Drained Dry

by Sydney Howse

Artwork by Jewel Miller

I scratched incessantly at my legs while waiting for my mom’s response. We sat at the end of my bed, wrinkling the pink cheetah print throw blanket. I usually didn’t allow anyone to sit on my mattress. I hated the way it messed up my perfectly arranged pillows and caused the bed to dip with their weight, but there was nowhere else to sit but the floor. We weren’t chatting in the car like we usually did, because now I had a license that said I could drive myself. We weren’t sitting on the couch in the living room, because I wasn’t chancing my dad overhearing. I promised I wouldn’t tell anyone this, but I told my mom everything, even the things that I wasn’t supposed to. I told her what my best friend, Isa, had confessed to me not even an hour before. 

 We had been walking through Bud Hadfield Park. The Texas air was filled with humidity and mosquitoes. I kept swatting at my legs and arms. The sunlight trickled through the leaves of the trees high over our heads. I remember thinking it was too bright, too bright out to be thinking of such darkness. 

“Think of the worst thing imaginable. That’s what I’m about to tell you.” Isa said. “What are you thinking?” 

I just shook my head. I couldn’t say words like that out into the world for the mosquitos to latch onto. I held them inside, not wanting to be right, but also not wanting to be wrong. Because if I was wrong . . . what could be worse than that. 

“Please just tell me. Don’t make me guess.”

The conversation that we had started weeks before at the tenth-grade lunch table had accumulated to this moment. She had offhandedly revealed that she, like me, had once gone to therapy, but when I asked follow-up questions she had shut down. She did that a lot when I raised questions that she didn’t like. But now, now it seemed that I would be finally getting some answers. Answers that I wasn’t sure I was ready to have. 

“Do you remember that time you asked me what happened to my arm? How did I get those bruises on it? I told you that I accidently closed it in my binder.”

Maybe I remember that. Maybe I remember thinking about how improbable that excuse was. Maybe I remember knowing that if I pushed her for the truth, I wouldn’t get it. She never gave me the truth that mattered. But I knew this mattered. It was the way that she refused to look at me, instead focusing on the gravel under our feet. 

“Sure.” But I wasn’t sure. But maybe if I could be sure about this one thing, I could be sure about the rest of the things that were about to spill from my best friend’s mouth. 

“I lied. My . . . My dad gave me those bruises.”

The rest of it seemed to fall out of her. She was the first tropical storm of the year. She swept through Cypress, Texas, in the spring before hurricane season even truly began. She was ripping up the ground from under me, flooding it with her words and leaving me to flail in the current. 

“It only happened twice.” She said it casually like this was no big deal, but it was. “The first time he was angry with me after a tennis tournament. I played badly. And he hit me while sitting next to me in the car.”
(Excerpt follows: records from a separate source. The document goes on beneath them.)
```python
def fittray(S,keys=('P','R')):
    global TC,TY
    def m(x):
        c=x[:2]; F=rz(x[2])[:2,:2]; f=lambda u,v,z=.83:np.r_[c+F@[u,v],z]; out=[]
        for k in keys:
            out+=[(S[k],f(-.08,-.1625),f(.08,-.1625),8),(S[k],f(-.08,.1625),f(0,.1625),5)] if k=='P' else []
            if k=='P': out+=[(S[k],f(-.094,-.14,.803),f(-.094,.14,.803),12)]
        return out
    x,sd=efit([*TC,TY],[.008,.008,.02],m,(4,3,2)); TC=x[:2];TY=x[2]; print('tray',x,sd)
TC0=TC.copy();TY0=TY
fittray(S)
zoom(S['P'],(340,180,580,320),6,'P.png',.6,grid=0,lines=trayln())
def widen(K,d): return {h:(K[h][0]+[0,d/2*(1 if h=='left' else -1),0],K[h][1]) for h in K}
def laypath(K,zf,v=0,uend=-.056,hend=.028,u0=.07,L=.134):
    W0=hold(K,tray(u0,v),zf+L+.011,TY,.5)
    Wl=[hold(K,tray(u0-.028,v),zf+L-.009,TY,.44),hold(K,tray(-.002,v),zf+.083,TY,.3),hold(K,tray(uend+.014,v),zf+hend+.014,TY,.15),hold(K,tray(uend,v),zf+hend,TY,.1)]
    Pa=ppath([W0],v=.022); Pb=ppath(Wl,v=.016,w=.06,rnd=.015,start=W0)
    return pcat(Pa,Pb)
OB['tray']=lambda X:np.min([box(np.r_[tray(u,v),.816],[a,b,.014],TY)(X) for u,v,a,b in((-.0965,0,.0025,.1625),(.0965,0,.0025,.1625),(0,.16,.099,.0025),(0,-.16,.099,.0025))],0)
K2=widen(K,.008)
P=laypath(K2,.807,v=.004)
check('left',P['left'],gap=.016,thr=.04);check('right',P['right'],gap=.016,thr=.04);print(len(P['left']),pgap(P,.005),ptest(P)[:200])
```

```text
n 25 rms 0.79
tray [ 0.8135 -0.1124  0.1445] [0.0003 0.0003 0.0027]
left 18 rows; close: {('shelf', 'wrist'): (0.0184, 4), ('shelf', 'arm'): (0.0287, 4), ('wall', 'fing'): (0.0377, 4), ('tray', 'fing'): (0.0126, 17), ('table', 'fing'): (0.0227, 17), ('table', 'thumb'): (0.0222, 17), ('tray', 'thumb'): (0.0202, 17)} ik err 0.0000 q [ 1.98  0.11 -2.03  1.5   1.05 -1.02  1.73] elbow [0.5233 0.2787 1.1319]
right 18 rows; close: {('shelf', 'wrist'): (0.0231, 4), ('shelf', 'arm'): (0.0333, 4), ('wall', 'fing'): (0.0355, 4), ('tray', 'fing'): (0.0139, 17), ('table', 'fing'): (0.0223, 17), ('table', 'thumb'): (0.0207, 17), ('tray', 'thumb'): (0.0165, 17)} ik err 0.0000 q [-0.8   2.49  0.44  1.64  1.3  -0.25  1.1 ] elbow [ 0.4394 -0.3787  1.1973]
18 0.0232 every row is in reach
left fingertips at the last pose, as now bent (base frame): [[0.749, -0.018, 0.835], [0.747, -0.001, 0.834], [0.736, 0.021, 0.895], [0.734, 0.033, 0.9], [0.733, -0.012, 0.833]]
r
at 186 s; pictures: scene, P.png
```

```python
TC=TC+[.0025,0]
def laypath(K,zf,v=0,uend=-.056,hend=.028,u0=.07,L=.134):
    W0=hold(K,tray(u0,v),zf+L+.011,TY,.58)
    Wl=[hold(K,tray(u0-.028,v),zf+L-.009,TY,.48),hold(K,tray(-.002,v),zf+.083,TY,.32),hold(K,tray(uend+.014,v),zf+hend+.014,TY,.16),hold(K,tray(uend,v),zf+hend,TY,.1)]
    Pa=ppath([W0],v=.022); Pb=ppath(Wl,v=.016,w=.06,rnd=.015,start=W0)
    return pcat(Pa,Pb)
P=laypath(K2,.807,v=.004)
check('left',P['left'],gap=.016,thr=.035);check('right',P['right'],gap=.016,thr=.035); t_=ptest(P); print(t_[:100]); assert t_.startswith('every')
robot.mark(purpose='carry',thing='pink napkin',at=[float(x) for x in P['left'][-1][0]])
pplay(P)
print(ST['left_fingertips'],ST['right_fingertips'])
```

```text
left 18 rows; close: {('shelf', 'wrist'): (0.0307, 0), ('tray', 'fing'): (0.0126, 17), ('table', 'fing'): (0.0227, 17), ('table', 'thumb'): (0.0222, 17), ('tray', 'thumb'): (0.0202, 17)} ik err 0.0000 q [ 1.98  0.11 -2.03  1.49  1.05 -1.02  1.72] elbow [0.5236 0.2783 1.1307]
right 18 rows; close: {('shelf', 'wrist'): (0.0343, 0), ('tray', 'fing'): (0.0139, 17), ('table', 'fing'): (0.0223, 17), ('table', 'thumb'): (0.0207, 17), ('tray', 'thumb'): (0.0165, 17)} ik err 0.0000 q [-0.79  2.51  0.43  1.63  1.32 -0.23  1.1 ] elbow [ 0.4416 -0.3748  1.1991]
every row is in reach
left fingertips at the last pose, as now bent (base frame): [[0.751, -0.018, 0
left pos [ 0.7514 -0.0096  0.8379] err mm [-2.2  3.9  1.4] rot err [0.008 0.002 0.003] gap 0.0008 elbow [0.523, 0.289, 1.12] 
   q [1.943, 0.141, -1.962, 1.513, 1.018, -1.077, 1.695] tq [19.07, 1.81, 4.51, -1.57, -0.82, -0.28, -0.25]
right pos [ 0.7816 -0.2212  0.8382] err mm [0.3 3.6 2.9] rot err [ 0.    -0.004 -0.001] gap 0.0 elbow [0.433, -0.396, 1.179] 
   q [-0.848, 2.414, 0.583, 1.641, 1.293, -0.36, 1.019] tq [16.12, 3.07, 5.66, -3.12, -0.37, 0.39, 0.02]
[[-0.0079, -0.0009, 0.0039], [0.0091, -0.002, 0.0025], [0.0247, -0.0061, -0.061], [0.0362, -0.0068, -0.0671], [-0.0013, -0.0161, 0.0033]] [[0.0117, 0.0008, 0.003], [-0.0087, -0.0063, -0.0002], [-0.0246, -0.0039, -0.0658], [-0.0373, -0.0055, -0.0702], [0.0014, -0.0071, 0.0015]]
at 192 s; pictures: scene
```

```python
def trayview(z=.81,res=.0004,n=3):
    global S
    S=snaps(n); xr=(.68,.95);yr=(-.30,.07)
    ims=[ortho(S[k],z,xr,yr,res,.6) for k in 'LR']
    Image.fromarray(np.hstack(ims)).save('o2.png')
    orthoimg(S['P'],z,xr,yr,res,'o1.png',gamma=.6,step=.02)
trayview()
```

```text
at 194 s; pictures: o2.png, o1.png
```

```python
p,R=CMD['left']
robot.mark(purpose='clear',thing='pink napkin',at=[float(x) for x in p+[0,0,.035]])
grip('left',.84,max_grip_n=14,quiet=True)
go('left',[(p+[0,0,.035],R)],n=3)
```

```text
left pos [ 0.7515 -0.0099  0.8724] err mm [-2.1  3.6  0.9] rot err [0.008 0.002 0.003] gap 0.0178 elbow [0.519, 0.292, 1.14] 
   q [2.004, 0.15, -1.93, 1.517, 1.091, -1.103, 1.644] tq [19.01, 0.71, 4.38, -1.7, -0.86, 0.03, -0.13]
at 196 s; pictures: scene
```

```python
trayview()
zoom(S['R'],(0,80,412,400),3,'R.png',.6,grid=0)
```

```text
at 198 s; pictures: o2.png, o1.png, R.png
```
We had met in middle school through tennis. We had become best friends through the 15+ hours of practice every week, but also because of our mutual love for fantasy novels. We geeked out over authors like Holly Black and Sarah J. Maas. When we weren’t on the tennis courts, we could be found at the library, checking out six books at a time. Sometimes we had competitions to see who had the most novels weighing down their backpack. Our school and off-campus PE schedule was tough, but we struggled through it together. Or so I thought.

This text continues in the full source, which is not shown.